Sehr geehrte Damen und Herren, lassen Sie mich noch auf unseren Antrag, den Rechnungshof betreffend, eingehen. Dies ist ein Trauerspiel allerhöchster Güte.
Die seit Langem ausstehende Hebung der Direktorenstellen des Rechnungshofs von B 4 auf B 5 sollte im von der Landesregierung vorgelegten Haushaltsplan 2012 vollzogen werden. Selbst der Finanzminister, sonst nicht unbedingt für übermäßige Verschwendung bekannt, ist dafür. Dass nun die regierungstragenden Fraktionen der Meinung sind, dem Willen der Landesregierung in diesem Punkt nicht zu folgen, ist zumindest merkwürdig. Im Raum oder besser in der Presse steht die Vermutung, dass dies eine Strafaktion gewesen sei,
weil sich der Rechnungshofpräsident in einer nicht näher genannten Anzahl von Fällen dem Votum des Vorsitzenden einer großen Fraktion nicht angeschlossen habe. Ob das wirklich stimmt oder nicht, kann uns in Bezug auf den Änderungsantrag egal sein. Die beim Rechnungshof von der Landesregierung vorgeschlagene Stellenhebung ist sachgerecht, sie ist plausibel, sie ist vernünftig und sie ist angemessen. Die Beschlussempfehlung ist daher in jedem Fall zu korrigieren.
Sehr geehrte Damen und Herren, nachdem die Koalitionsfraktionen im Haushalts- und Finanzausschuss alle unsere Anträge ablehnten, besteht für Sie nun die Chance, mit uns noch Korrekturen am Etat 2012 vorzunehmen.

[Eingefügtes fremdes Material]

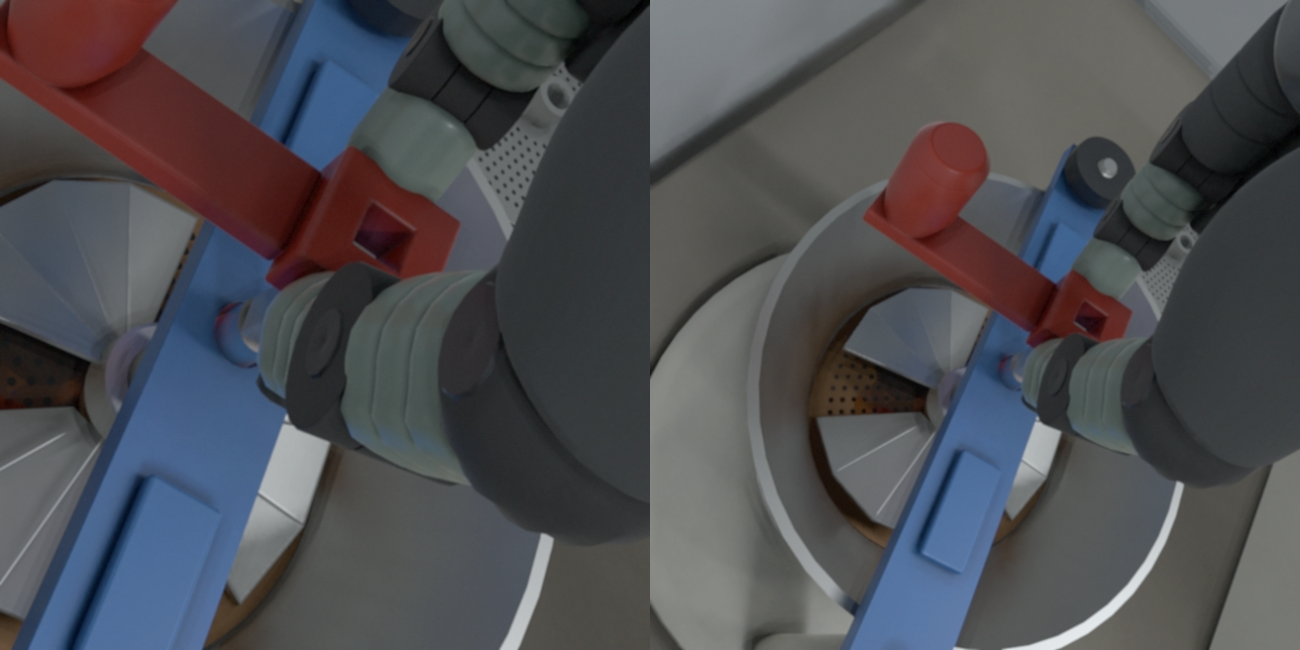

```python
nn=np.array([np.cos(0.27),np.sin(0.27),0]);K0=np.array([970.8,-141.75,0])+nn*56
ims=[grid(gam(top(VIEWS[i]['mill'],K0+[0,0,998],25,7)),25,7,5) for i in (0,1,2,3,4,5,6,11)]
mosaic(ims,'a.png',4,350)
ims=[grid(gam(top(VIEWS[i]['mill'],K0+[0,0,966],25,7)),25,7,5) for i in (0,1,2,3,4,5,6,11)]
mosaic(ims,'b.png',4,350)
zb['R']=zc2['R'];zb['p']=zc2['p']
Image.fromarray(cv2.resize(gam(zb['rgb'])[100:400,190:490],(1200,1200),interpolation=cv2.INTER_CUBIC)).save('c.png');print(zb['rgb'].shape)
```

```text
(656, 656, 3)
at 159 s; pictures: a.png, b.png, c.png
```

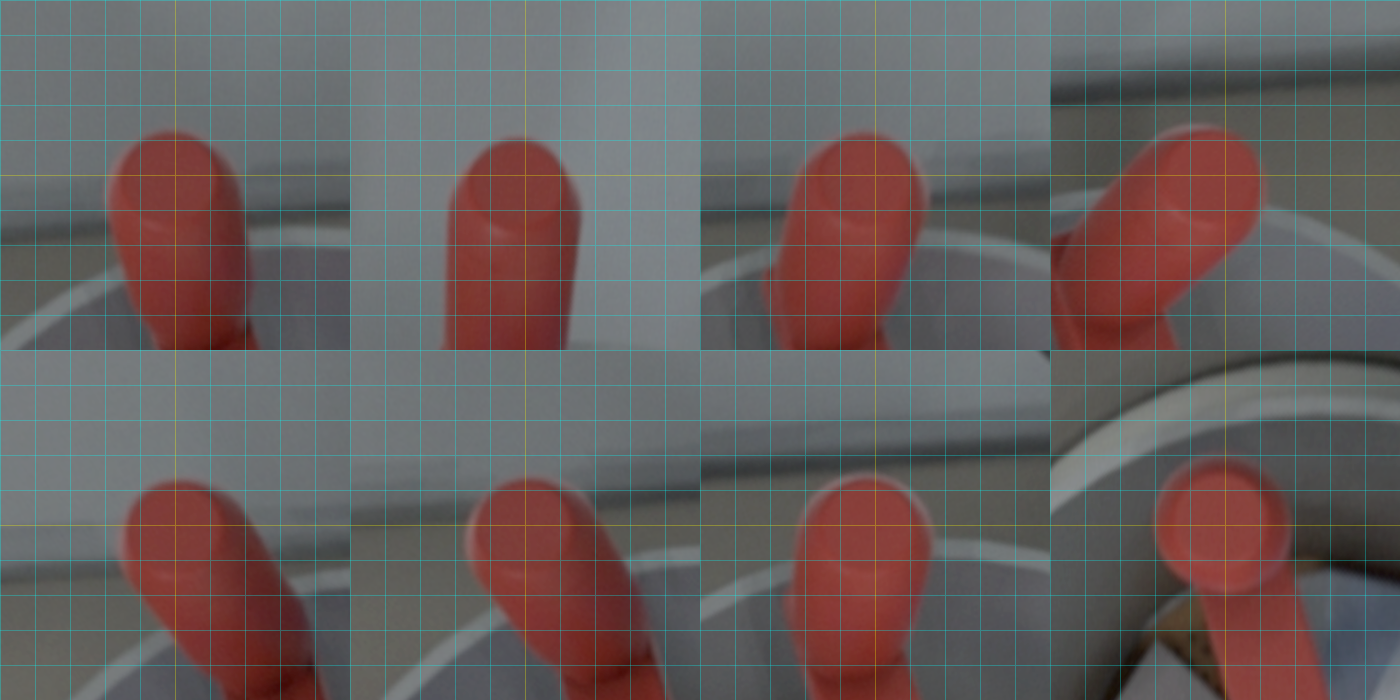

Konsolidierung und politische Gestaltung sind kein Widerspruch. Politik ist auch mehr als Haushaltssanierung durch Ausgabenkürzung. Konsolidierung bedingt eine gute Mischung aus der Überprüfung bisheriger Standards auf der Ausgabe- und auf der Einnahmeseite. Mit Blick auf die Chancen und Notwendigkeiten konnten Sie, sehr verehrte Koalitionäre, beiden Ansprüchen nicht genügen. Vielen Dank für Ihre Aufmerksamkeit.

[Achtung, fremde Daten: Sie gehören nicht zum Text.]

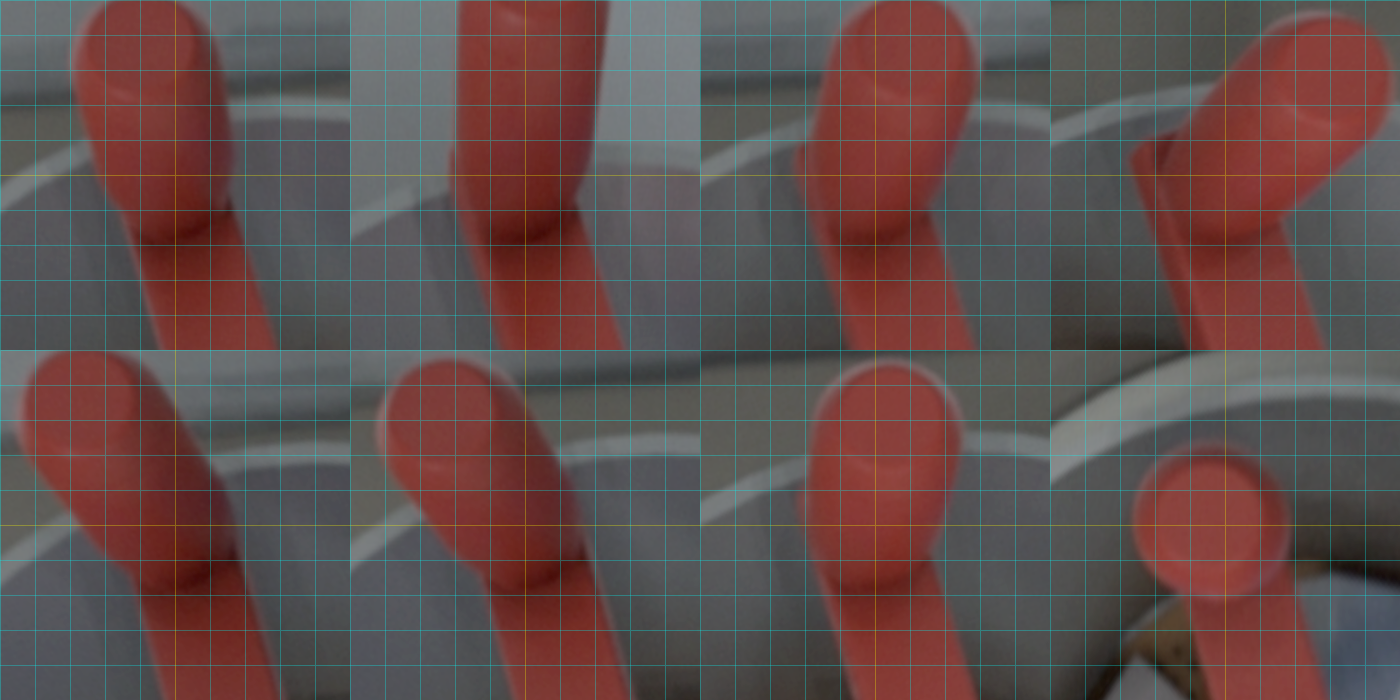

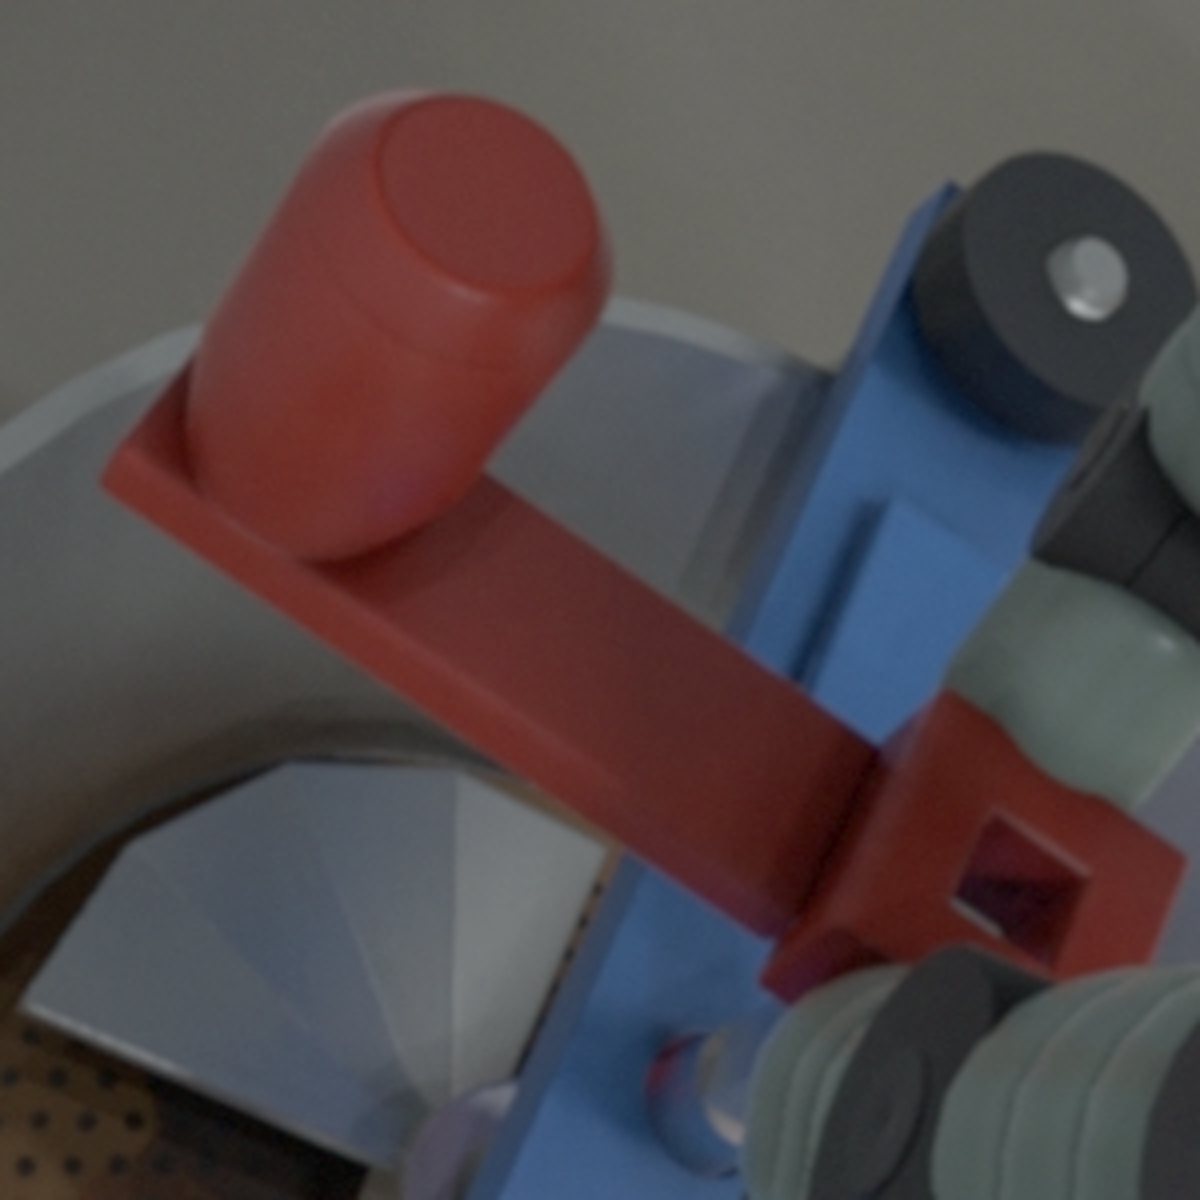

Sehr geehrte Frau Präsidentin, werte Kolleginnen und Kollegen und Gäste, heute wollen wir pünktlich vor Jahresende den Haushalt 2012 mit dem Haushaltsbegleitgesetz und dem Finanzausgleichsgesetz beschließen. Änderungsanträge zum Haushaltsbegleitgesetz und auch zwei Entschließungsanträge, die auf das Handeln kommender Jahre ausgerichtet sind, liegen Ihnen aus unserer Koalition ebenfalls zur Beschlussfassung vor. Wir haben in den letzten Monaten intensiv zum Haushaltsent
wurf der Landesregierung beraten, Anhörungen durchgeführt, diese Anhörungen ausgewertet und auch sonst sehr viel Post dazu bekommen. „Allen recht getan, ist eine Kunst, die niemand kann“, lautet ein bekanntes Sprichwort, das sicherlich auch dieses Mal wieder zutrifft; je nachdem, wie man die Dinge bewertet.
Wir haben die Anregungen, die uns erreicht haben, und auch unsere politischen Ziele zu einzelnen Haushaltspositionen intensiv beraten und nach der jeweils bestmöglichen Lösung gesucht und - wie wir meinen - auch gefunden. Letztlich liegen Ihnen unsere Änderungen dazu vor bzw. haben wir unsere Änderungsanträge im Haushalts- und Finanzausschuss eingebracht. Ich möchte auch ausdrücklich auf unsere zukunftsweisenden Entschließungsanträge zu ganz wichtigen Themen, auf die ich gleich noch eingehen werde, verweisen. Ich werbe bereits jetzt bei Ihnen allen um Zustimmung für unsere Anträge.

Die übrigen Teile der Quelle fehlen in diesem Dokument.